At the 38th Primetime Emmy Awards, Ewoks: The Battle for Endor and the CBS documentary Dinosaur! were both juried-awarded Emmys for Outstanding Special Visual Effects. The film additionally received two nominations for Outstanding Children's Program and Outstanding Sound Mixing for a Miniseries or a Special.

== Unproduced and abandoned projects ==

===Untitled Zack Snyder film===
In the 2000s Zack Snyder had pitched an adult-oriented film to Lucasfilm, but conversations ceased by the time Disney acquired the company in 2012. The project was redeveloped as Rebel Moon (2023).

===Spin-off films centered on Boba Fett and Yoda===
In early 2013, Bob Iger announced the development of spin-off films focusing on Han Solo, Boba Fett, and Yoda. Simon Kinberg was announced to be the screenwriter of the Boba Fett film shortly afterward. In mid-2014, Josh Trank was officially announced as the director of an undisclosed spin-off film, but had left the project a year later due to creative differences, causing a teaser for the film to be scrapped from Star Wars Celebration. Though it was later revealed that Trank was removed from the project following behind the scenes issues on Fantastic Four. In May 2020, Trank confirmed that his planned Star Wars film was the Boba Fett film. In May 2018, it was reported that James Mangold would direct the Boba Fett movie, with Kinberg still attached as screenwriter. Five months later, the film was announced to be cancelled, with Lucasfilm instead focusing their attention on The Mandalorian, which utilized a similar character to Fett. Mangold confirmed his brief involvement in 2023, revealing he wrote a "borderline R-rated" script. He cited the poor commercial performance of Solo as the main reason for the film's cancellation.

===Obi-Wan: A Star Wars Story===
In 2017, it was announced that an anthology film focused on Obi-Wan Kenobi was in development with Stephen Daldry set as director and writer. In May 2018, the film was reportedly titled Obi-Wan: A Star Wars Story, with a plot involving Kenobi protecting a young Luke Skywalker on the planet Tatooine during tensions between local farmers and Tusken Raiders. Production on the film was expected to take place in Northern Ireland under the working title Joshua Tree in 2019. The film was cancelled in 2018, later being re-developed as a TV series for Disney+, which aired in 2022.

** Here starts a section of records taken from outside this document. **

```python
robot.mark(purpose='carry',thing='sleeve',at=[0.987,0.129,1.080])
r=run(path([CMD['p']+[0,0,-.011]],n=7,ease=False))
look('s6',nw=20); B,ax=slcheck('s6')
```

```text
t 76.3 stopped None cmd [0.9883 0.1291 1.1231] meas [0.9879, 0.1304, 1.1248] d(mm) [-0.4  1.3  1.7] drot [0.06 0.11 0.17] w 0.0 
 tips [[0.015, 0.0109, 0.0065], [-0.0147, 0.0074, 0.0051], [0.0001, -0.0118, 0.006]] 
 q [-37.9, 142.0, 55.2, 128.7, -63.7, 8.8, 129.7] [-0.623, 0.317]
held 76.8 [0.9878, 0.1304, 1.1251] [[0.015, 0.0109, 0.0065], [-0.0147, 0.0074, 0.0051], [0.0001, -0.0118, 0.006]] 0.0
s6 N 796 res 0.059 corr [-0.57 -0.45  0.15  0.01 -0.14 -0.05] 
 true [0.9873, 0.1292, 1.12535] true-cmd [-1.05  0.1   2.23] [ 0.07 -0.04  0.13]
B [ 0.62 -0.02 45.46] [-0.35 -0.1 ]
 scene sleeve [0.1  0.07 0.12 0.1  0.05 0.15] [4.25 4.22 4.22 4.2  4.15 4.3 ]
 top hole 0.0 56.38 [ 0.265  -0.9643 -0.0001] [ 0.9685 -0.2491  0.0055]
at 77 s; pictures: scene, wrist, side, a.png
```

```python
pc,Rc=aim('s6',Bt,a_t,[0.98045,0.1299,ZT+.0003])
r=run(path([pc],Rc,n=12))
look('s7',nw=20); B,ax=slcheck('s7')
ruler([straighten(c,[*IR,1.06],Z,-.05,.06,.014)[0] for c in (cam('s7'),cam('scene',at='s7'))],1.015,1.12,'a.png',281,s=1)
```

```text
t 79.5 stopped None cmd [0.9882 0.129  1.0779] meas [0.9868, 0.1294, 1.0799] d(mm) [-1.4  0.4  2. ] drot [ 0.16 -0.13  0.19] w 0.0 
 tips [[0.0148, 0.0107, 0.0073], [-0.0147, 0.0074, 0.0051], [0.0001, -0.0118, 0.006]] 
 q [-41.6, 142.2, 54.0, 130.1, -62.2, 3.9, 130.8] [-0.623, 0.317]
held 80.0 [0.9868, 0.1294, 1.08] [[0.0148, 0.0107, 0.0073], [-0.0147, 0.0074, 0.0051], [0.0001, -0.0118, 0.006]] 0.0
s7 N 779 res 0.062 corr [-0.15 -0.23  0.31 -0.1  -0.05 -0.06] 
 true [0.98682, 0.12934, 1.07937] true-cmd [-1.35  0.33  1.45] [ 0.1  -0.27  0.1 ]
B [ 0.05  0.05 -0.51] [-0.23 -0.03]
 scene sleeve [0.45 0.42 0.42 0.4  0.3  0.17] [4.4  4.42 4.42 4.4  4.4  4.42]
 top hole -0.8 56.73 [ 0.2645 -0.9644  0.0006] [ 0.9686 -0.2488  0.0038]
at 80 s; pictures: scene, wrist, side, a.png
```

===Potential sequels to Rogue One and Solo===
Rogue One and Solo actors Felicity Jones, Alden Ehrenreich and Emilia Clarke all stated that their contracts also included future installments. Solo director Ron Howard said that while no sequel was in development, it was up to the fans to decide. Although critics noted that Solo left room open for sequels, in 2022, Howard confirmed that the studio had no plans to make one.

===Untitled Jabba the Hutt film===
In August 2017, it was rumored that a film focused on Jabba the Hutt was in the works. In June 2018, a rumor circulated that a movie taking place in Mos Eisley was in the works as well. In September 2023, David S. Goyer confirmed that he had written a script treatment for an unproduced Jabba-centric film that was intended to be directed by Guillermo del Toro. It was also revealed that this was the same project as the rumored Mos Eisley film, with Alden Ehrenreich expected to reprise his role as Han Solo. The film was cancelled due to Solos poor commercial performance.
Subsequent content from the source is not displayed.